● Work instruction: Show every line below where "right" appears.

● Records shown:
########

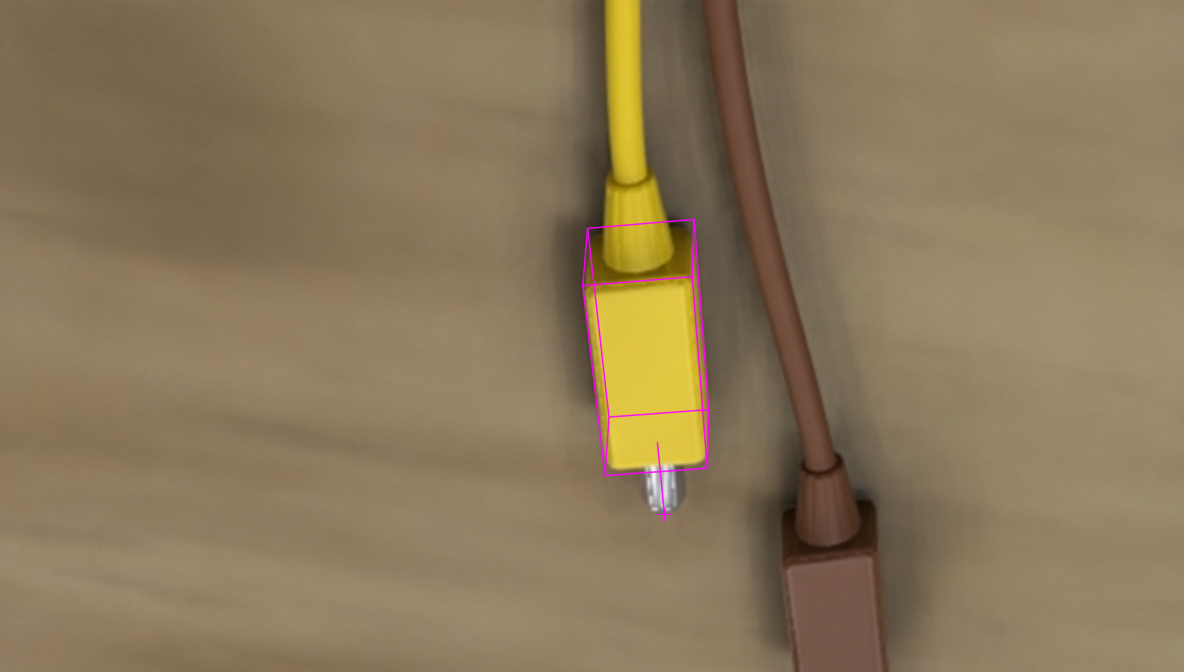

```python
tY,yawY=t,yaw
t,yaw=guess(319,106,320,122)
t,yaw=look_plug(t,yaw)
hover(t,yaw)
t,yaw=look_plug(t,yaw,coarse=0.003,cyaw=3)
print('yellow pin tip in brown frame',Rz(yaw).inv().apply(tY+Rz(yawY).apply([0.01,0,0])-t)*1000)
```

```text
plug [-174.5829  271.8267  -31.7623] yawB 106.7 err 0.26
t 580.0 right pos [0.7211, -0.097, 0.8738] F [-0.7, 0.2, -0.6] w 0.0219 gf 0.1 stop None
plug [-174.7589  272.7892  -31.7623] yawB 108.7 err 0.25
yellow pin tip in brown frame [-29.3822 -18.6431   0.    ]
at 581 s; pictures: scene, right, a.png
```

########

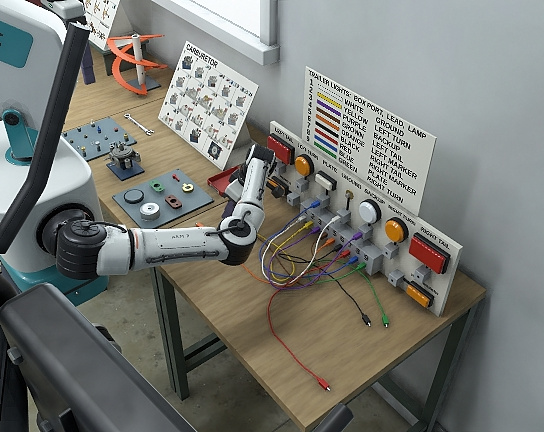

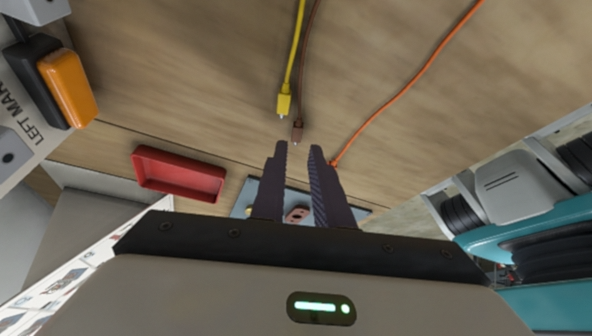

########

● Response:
t 580.0 right pos [0.7211, -0.097, 0.8738] F [-0.7, 0.2, -0.6] w 0.0219 gf 0.1 stop None
at 581 s; pictures: scene, right, a.png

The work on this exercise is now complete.